La semaine prochaine sera marquée par la publication successive des données PCE, des indicateurs Flash PMI, ainsi que des résultats trimestriels de Micron. Les prévisions de Micron constituent le baromètre le plus direct de la demande en puissance de calcul liée à l’IA : une prévision décevante au dernier trimestre avait entraîné une chute quotidienne spectaculaire de l’ensemble du secteur des semi-conducteurs. La révision annuelle de l’indice Russell (« Russell Reconstitution ») entrera en vigueur à la clôture de la séance du vendredi prochain, provoquant une augmentation massive des volumes de transactions liée aux réajustements mécaniques obligatoires des fonds indexés, accompagnée d’une hausse de la volatilité des petites capitalisations.
Point de vue TechFlow
La reprise de jeudi repose sur deux piliers : d’une part, la signature de l’accord entre les États-Unis et l’Iran, qui a libéré la prime géopolitique ; d’autre part, la hausse concrète des titres liés aux semi-conducteurs, qui confirme que la thématique IA reste pleinement opérante. Ces deux logiques sont valides, mais leur durée de vie diffère.
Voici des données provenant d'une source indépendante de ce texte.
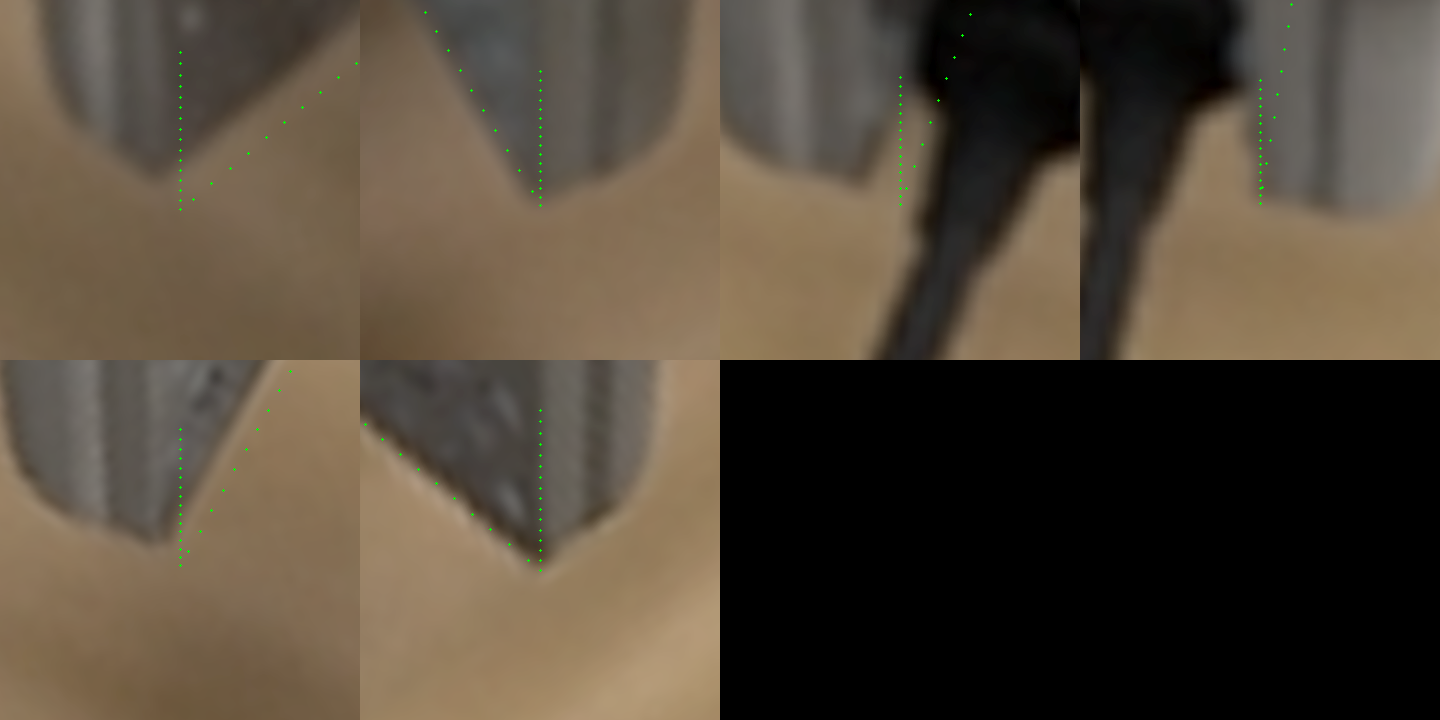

La prime géopolitique est ponctuelle : elle est entièrement réalisée dès la signature de l’accord. En cas de revers iranien ultérieur, le marché réagira plus rapidement et plus violemment qu’au premier épisode. La logique sous-jacente aux valeurs semi-conducteurs est plus durable : la hausse coordonnée d’Intel, SanDisk et Micron illustre la largeur sectorielle de cette journée, et confirme que la valorisation des dépenses en capital liées à l’IA repose sur des fondamentaux solides. Derrière les deux séances baissières de SpaceX se cache un nouvel élément : si l’émission de 20 milliards de dollars d’obligations vient à se concrétiser, la pression de financement et les craintes de dilution deviendront des facteurs de pression structurelle sur le cours de l’action, bien au-delà d’un simple ajustement de valorisation. La publication des données PCE la semaine prochaine constituera le test le plus immédiat : si ces chiffres dépassent à nouveau les attentes, la hausse des taux en septembre passerait d’une simple probabilité à un consensus quasi général, et la reprise de jeudi ne serait alors qu’un simple « coup de respiration » ; si, en revanche, les données s’avèrent plus faibles que prévu, le marché pourrait réévaluer très rapidement ses anticipations de baisse des taux — plus vite encore que ne l’anticipent la plupart des observateurs.